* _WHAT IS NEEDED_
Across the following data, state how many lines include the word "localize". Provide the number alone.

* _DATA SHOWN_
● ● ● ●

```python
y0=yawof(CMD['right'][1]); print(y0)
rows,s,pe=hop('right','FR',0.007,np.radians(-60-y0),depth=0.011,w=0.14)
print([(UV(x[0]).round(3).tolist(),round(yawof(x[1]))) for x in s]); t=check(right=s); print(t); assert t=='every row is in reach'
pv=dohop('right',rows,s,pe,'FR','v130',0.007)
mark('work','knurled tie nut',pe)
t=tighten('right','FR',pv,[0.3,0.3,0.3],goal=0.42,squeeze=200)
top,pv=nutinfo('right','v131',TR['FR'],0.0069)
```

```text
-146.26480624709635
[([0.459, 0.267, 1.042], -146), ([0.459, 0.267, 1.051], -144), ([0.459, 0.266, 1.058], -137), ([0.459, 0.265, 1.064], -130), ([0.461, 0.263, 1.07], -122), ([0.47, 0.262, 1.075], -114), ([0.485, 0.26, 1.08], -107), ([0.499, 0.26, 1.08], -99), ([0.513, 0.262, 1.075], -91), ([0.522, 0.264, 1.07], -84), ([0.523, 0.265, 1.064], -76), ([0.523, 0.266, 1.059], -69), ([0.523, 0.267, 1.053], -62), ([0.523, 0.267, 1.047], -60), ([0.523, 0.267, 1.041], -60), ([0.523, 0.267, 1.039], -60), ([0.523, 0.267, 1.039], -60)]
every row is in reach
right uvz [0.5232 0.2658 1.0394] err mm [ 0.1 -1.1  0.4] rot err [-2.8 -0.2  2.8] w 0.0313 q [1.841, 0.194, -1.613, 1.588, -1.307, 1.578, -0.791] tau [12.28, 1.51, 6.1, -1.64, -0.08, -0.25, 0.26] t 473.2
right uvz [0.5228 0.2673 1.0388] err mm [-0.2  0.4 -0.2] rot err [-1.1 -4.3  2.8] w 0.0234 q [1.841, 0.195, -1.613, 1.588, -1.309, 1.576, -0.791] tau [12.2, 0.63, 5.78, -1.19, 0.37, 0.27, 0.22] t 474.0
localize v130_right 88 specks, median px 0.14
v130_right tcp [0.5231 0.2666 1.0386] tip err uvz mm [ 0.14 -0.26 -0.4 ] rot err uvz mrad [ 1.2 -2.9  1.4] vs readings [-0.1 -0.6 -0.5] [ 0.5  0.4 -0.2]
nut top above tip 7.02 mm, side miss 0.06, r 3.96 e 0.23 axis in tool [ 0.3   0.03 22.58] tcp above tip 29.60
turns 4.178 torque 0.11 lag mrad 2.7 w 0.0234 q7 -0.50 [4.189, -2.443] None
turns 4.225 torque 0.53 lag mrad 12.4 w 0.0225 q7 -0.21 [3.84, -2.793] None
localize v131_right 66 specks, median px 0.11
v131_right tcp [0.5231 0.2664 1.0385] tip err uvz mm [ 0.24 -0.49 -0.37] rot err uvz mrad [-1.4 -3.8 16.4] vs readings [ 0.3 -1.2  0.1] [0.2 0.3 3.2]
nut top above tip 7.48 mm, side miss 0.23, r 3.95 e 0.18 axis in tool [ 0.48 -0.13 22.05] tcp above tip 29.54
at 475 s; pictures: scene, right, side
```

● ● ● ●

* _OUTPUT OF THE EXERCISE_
2